Le app Reader possono consentire agli utenti di accedere a contenuti e abbonamenti di contenuti acquistati in precedenza. La tua app di posta non è uno dei tipi di contenuto consentiti ai sensi della presente linea guida per le app "Reader" (in particolare: riviste, giornali, libri, audio, musica, video, accesso a database professionali, VOIP, cloud storage o servizi approvati come la classe app di gestione). Pertanto, i clienti devono avere la possibilità di acquistare l'accesso a funzionalità o funzionalità nella tua app utilizzando l'acquisto in-app.

Linea guida 3.1.3 (b) – Affari – Pagamenti – Servizi multipiattaforma

Le app che gestiscono servizi su più piattaforme possono consentire agli utenti di accedere a contenuti, abbonamenti o funzionalità acquisiti nella tua app su altre piattaforme o sul tuo sito Web, purché tali elementi siano disponibili anche come acquisti in-app all'interno dell'app.
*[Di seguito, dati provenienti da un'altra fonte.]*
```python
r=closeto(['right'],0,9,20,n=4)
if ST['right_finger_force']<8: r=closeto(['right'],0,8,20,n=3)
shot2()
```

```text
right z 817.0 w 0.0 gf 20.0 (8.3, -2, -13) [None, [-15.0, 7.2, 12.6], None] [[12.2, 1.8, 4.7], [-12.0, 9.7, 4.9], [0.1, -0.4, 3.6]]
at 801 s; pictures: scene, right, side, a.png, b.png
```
L'app e-mail HEY non offre accesso a contenuti, abbonamenti o funzionalità come acquisti in-app all'interno dell'app. In effetti, l'app non funziona come un'app di posta elettronica o per qualsiasi scopo fino a quando l'utente non visita il sito Web E-mail di Basecamp Hey per avviare una prova gratuita o acquistare una licenza separata per utilizzare l'app per lo scopo previsto.

Prossimi passi

Per risolvere questo problema, rivedi la tua app in modo tale da non violare le Linee guida e i termini di revisione dell'App Store.

Esistono diversi modi in cui è possibile rivedere l'app o il servizio per aderire alle Linee guida per la revisione dell'App Store. I clienti che hanno precedentemente acquistato l'accesso a contenuti, abbonamenti o funzionalità altrove possono continuare ad accedere a questi elementi nella tua app, a condizione che i nuovi clienti iOS abbiano la possibilità di acquistare l'accesso utilizzando l'acquisto in-app come richiesto dalle Linee guida per la revisione dell'App Store .
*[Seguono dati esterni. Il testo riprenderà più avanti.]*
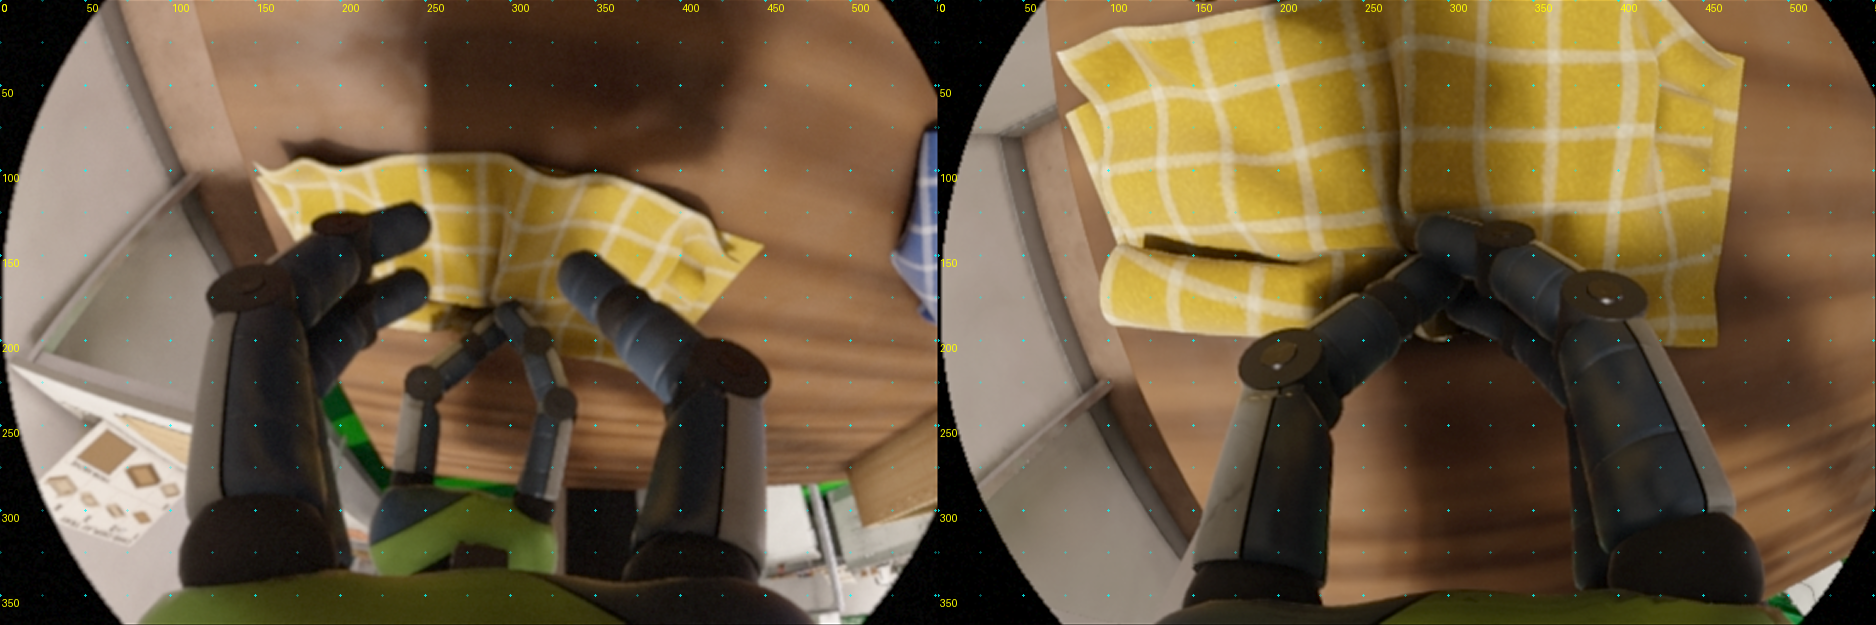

Se preferisci non offrire agli utenti l'opzione di acquisti in-app, potresti prendere in considerazione la funzione dell'app come commercializzata, un client di posta elettronica che funziona con account di posta elettronica IMAP e POP standard, dove i clienti possono facoltativamente configurare il servizio di posta elettronica Hey come fornitore di servizi di posta elettronica preferito. Ciò consentirebbe all'app di funzionare come client di posta elettronica senza richiedere un pagamento aggiuntivo per utilizzare le sue caratteristiche e funzionalità. In base a questo approccio, ciò che vendi sul tuo sito Web è chiaramente un servizio di posta elettronica separato dalla funzione della tua app distribuita su App Store.

Siamo qui come una risorsa mentre esplori queste o altre idee per portare l'app Hey Email in conformità con le Linee guida e i termini di revisione dell'App Store.

Grazie per essere uno sviluppatore di app iOS. Comprendiamo che Basecamp ha sviluppato una serie di app e molte versioni successive per l'App Store per molti anni e che l'App Store ha distribuito milioni di queste app agli utenti iOS. Queste app non offrono acquisti in-app e, di conseguenza, non hanno contribuito alle entrate dell'App Store negli ultimi otto anni. Siamo lieti di continuare a supportarti nella tua attività di app e offrirti le soluzioni per fornire i tuoi servizi gratuitamente, purché tu segua e rispetti le stesse Linee guida e termini di revisione dell'App Store che tutti gli sviluppatori devono seguire.

Speriamo di aiutarti nell'offrire l'app Hey Email sull'App Store.